In vivo, simultaneous administration of αGalCer and sulfatide tended to skew the cytokine response ratio more toward IL-13 production, consistent with the role of IL-13 in NKT-mediated immunoregulation. Most importantly, sulfatide inhibited the protective effect of αGalCer in vivo in two different tumor models. In the 15-12RM fibrosarcoma model, αGalCer completely prevented tumor recurrence, whereas sulfatide had no effect or somewhat accelerated tumor growth. However, when sulfatide was given shortly after αGalCer administration, it completely abrogated the protection induced by αGalCer [98]. Likewise, in the CT26 colon carcinoma lung metastasis model, αGalCer completely protected the mice, whereas sulfatide increased the number of tumor nodules. When sulfatide was given shortly after αGalCer, it reduced but did not completely eliminate the protective effect [98]. Thus, in both tumor models in vivo, stimulation of type II NKT cells with sulfatide can reduce or eliminate the protective effect of stimulation of type I NKT cells with αGalCer. This counter-regulation may be direct or indirect, and its mechanism needs to be further explored. It does not appear to be cytokine mediated, based on experiments with culture supernatants and inhibitory antibodies.

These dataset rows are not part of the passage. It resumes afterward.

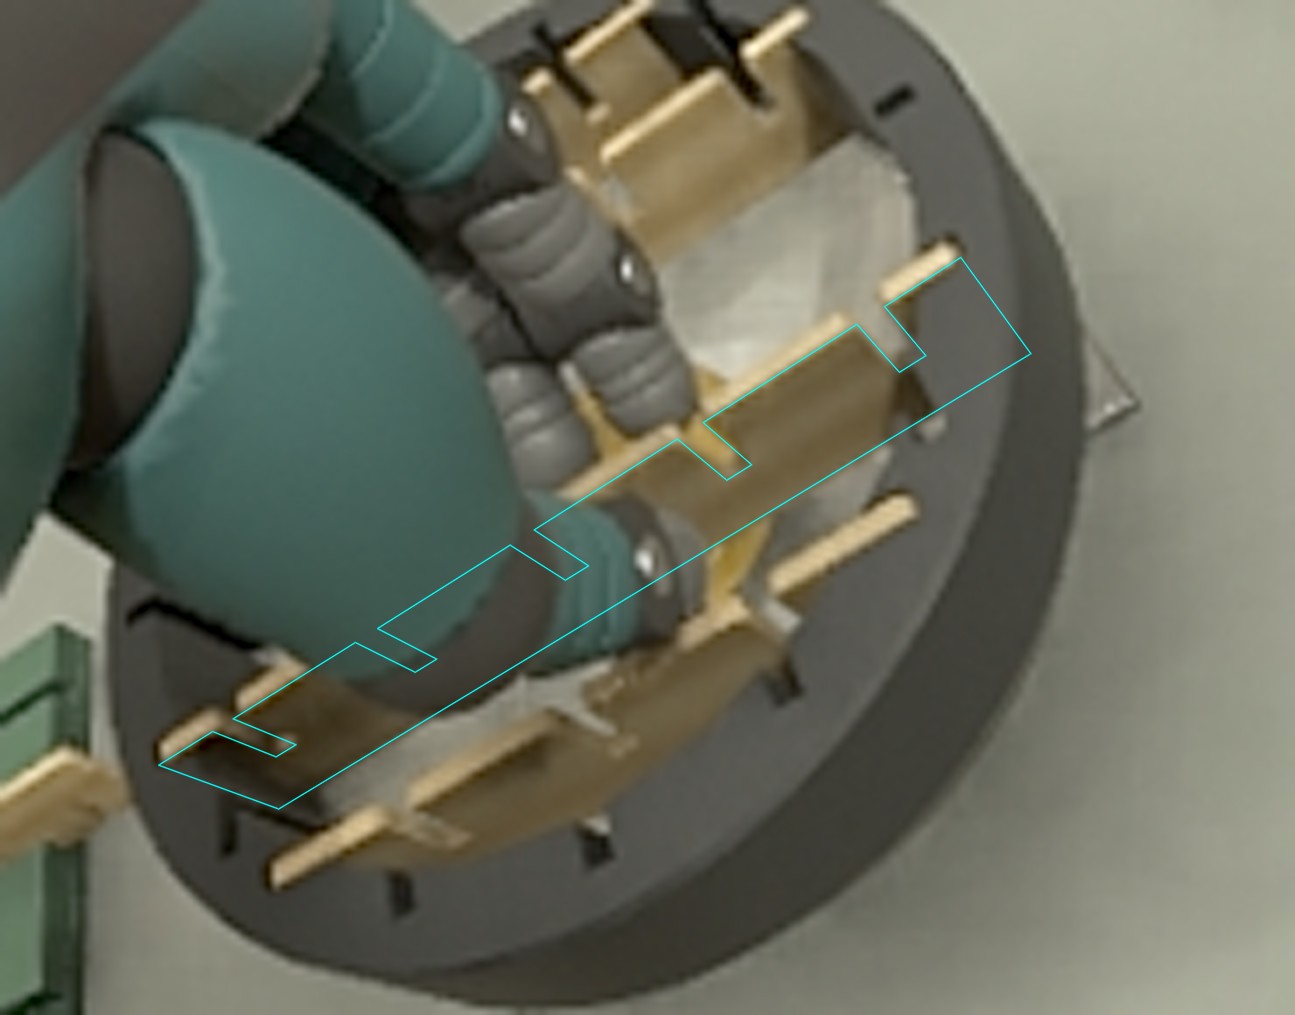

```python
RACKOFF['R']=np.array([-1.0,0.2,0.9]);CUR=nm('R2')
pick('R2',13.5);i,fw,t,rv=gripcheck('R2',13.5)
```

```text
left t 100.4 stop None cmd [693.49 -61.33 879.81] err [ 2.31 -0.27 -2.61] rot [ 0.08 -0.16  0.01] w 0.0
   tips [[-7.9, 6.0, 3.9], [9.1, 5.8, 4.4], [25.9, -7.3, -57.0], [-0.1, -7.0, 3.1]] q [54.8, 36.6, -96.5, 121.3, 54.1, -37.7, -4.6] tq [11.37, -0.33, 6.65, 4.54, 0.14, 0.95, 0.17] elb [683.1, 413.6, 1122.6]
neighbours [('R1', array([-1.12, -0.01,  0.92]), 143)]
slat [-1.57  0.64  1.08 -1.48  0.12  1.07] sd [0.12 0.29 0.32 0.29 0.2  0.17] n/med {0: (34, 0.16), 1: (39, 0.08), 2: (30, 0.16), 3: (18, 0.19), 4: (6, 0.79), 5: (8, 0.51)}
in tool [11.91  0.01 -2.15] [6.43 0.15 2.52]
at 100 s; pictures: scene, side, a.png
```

Further, Halder et al recently found a suppression of type I NKT cells by type II NKT cells in a hepatitis model mediated through an effect on plasmacytoid dendritic cells [103]. Conversely, suppression by type II NKT cells was increased in the absence of type I NKT cells in Jα18 KO mice [98]. Overall, whether direct or indirect, we conclude that type I and type II NKT cells counter-regulate each other in tumor immunity. In doing so, they form a new immunoregulatory axis, analogous to that of Th1 and Th2 cells that counter-regulate each other [96]. Studies are underway to determine the relationship between this immunoregulatory axis and CD4+CD25+ T reg cells, as well as what determines which regulatory mechanism predominates in any particular tumor situation. This axis may have profound implications for other immune responses in addition to anti-tumor immunity, because of the pivotal role played by NKT cells in initiating the adaptive immune response. Therefore, altering the balance along this axis could have a significant impact on other natural immune responses to cancer or infection, and could influence the outcome of vaccination.